За прудом, на склоне, ведущем к кукурузному полю, виднелся едва заметный в траве большой круг - по нему когда-то скакали на лошадях индейцы. Джейк и Отто уверяли, что в центре круга индейцы привязывали к столбу пленных и пытали их, но дедушка считал, что индейцы устраивали на кругу скачки или просто объезжали лошадей. Под вечер, если смотреть на склон против солнца, круг всегда проступал в траве, а в то утро, припорошенный первым легким снегом, он вырисовывался удивительно четко словно мазки китайских белил на холсте. Ни разу прежде этот след прошлого не волновал меня так сильно, и я решил, что он предвещает хорошую зиму.
Как только снег слежался, я начал разъезжать по округе в неуклюжих санях, которые Отто Фукс смастерил мне, приладив полозья к большому ящику. У себя на родине Фукс учился у краснодеревщика и ловко управлялся с инструментами. Если б я не торопил его, сани получились бы еще лучше. В первый раз я поехал за почтой, а на другой день - к Шимердам, покатать в санях Антонию с Юлькой.
Стоял яркий морозный день.
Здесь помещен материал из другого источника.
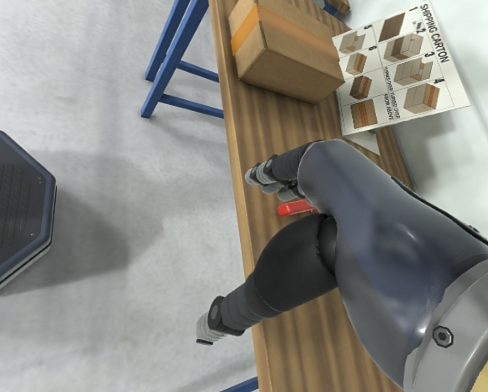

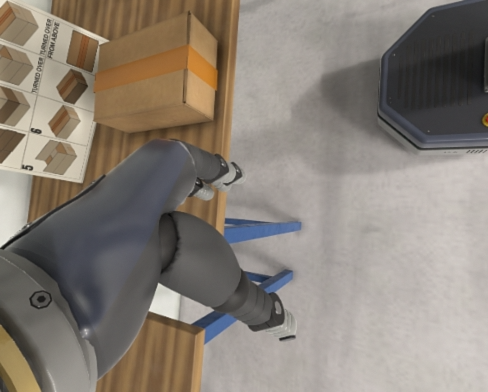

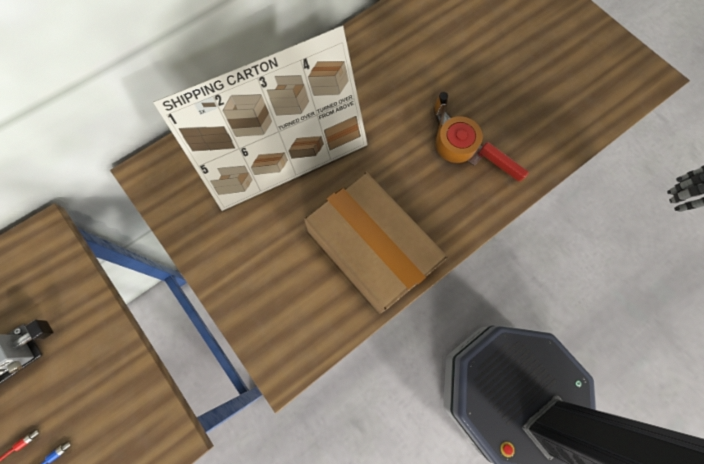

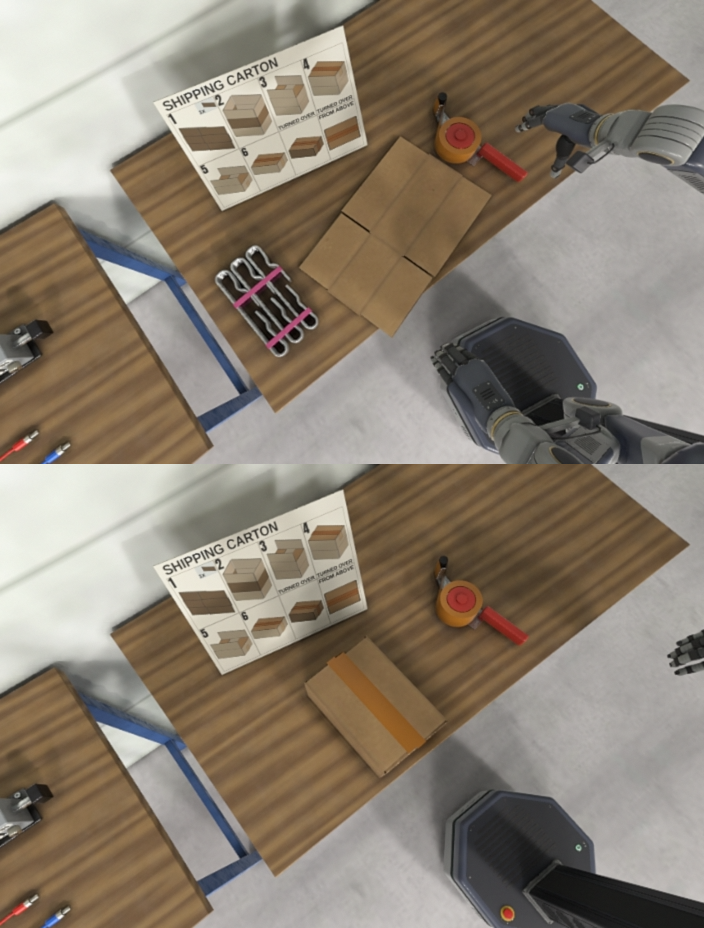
Я постелил в ящик солому, прикрыл ее бизоньей шкурой и закутал в старые одеяла два горячих кирпича. Добравшись до жилища Шимердов, я не пошел к землянке, а, сидя в санках внизу, в лощине, стал громко звать девочек. Антония и Юлька выбежали в маленьких кроличьих шапках, сшитых отцом. Они уже слышали от Амброша о моих санях и поняли, зачем я приехал. Обе плюхнулись рядом со мной, и мы помчались вперед, на север, по дороге, которая как раз оказалась расчищенной.